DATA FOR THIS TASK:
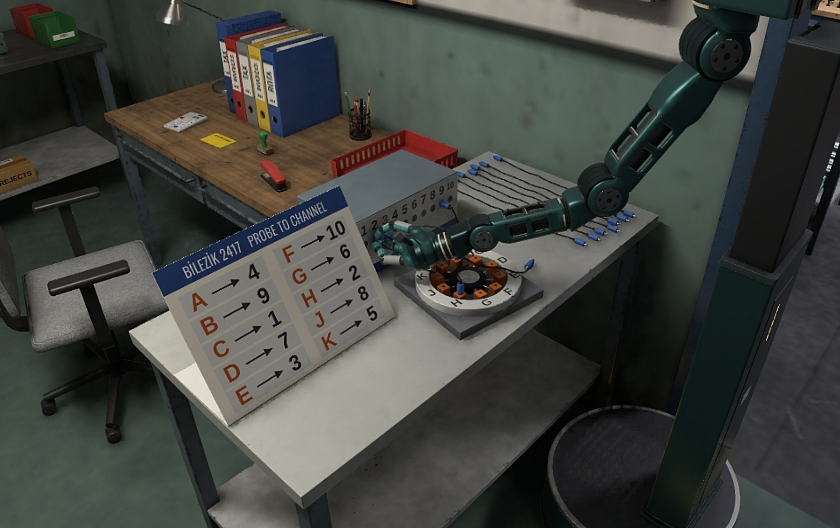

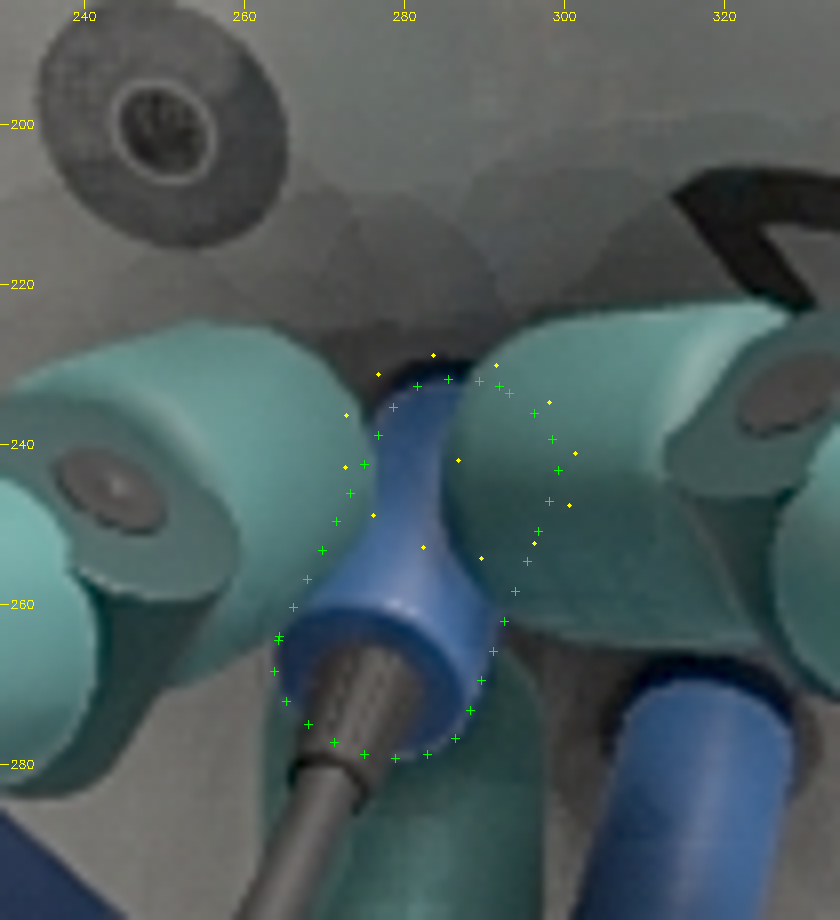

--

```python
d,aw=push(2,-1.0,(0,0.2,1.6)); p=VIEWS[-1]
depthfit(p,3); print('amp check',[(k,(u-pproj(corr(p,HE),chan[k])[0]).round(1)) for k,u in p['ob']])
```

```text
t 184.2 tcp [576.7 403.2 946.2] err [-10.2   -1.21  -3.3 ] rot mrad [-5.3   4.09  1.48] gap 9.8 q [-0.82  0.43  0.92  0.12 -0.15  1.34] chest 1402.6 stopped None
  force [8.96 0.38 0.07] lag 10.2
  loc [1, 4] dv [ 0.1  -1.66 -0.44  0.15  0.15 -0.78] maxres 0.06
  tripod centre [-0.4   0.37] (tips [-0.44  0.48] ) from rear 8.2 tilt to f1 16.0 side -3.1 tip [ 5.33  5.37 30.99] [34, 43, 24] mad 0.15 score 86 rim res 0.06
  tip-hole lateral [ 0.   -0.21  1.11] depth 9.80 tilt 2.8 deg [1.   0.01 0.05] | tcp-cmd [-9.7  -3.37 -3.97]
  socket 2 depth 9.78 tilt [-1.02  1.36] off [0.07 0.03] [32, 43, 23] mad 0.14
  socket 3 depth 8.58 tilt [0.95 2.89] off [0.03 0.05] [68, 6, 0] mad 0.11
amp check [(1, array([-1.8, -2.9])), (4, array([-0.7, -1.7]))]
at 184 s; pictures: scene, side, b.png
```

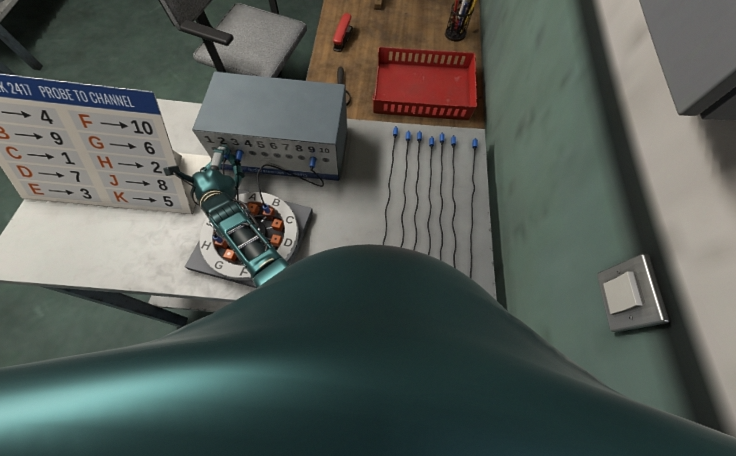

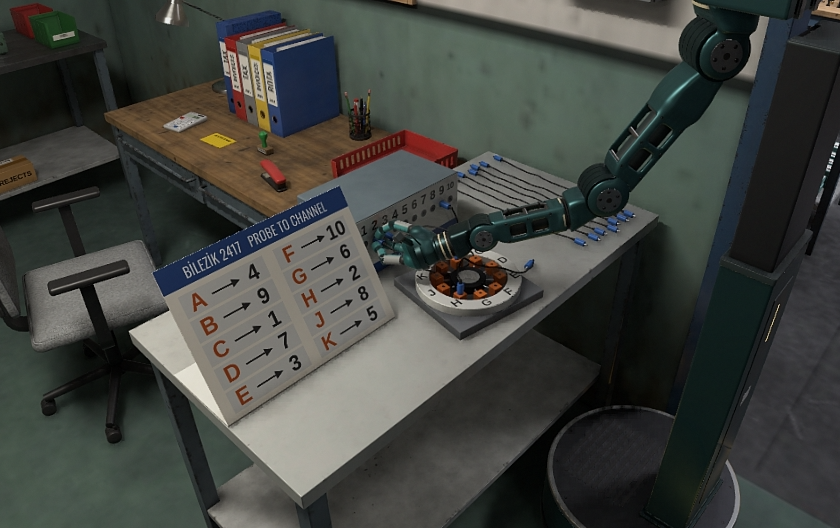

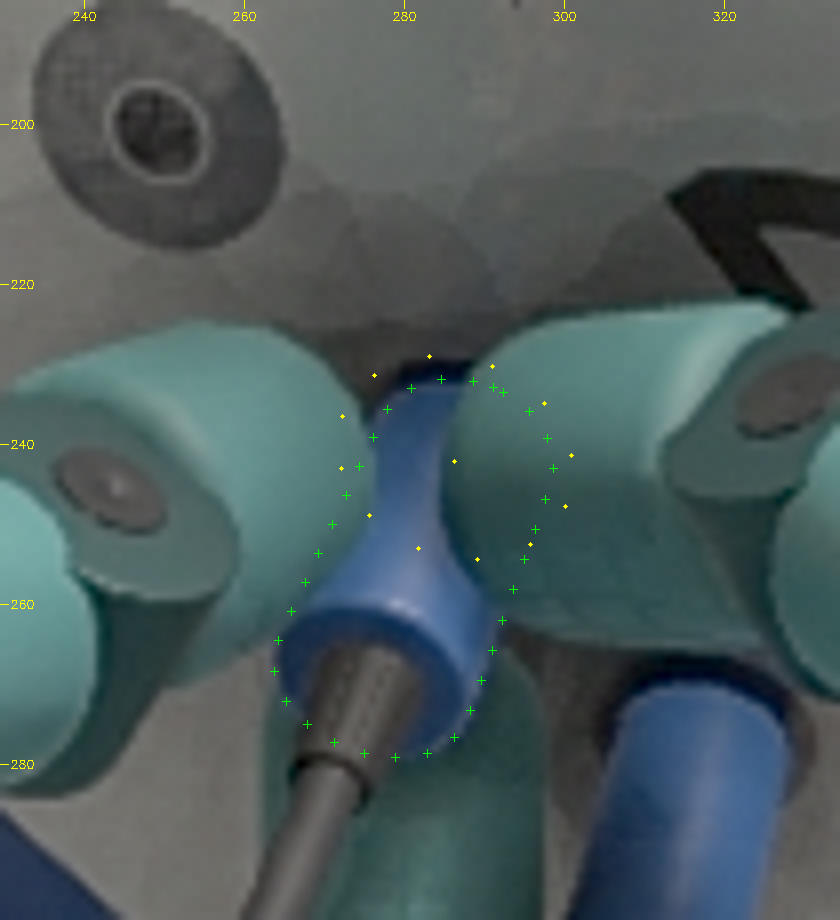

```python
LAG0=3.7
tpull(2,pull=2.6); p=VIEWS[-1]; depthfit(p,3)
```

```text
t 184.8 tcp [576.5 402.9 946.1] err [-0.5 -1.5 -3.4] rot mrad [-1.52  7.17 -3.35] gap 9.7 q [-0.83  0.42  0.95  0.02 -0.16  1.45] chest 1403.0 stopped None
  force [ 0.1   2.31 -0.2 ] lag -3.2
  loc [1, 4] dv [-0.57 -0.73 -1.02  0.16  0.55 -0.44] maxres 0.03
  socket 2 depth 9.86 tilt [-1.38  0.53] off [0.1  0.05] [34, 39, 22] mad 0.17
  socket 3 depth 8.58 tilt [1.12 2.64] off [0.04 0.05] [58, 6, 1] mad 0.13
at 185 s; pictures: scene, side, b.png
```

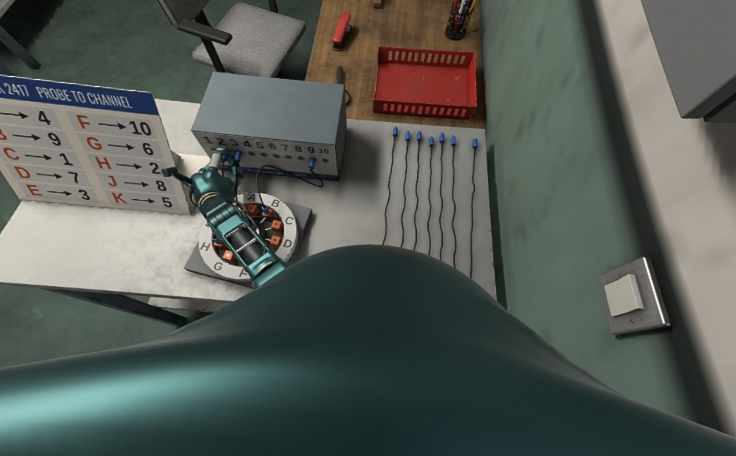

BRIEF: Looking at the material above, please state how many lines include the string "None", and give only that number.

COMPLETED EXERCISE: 2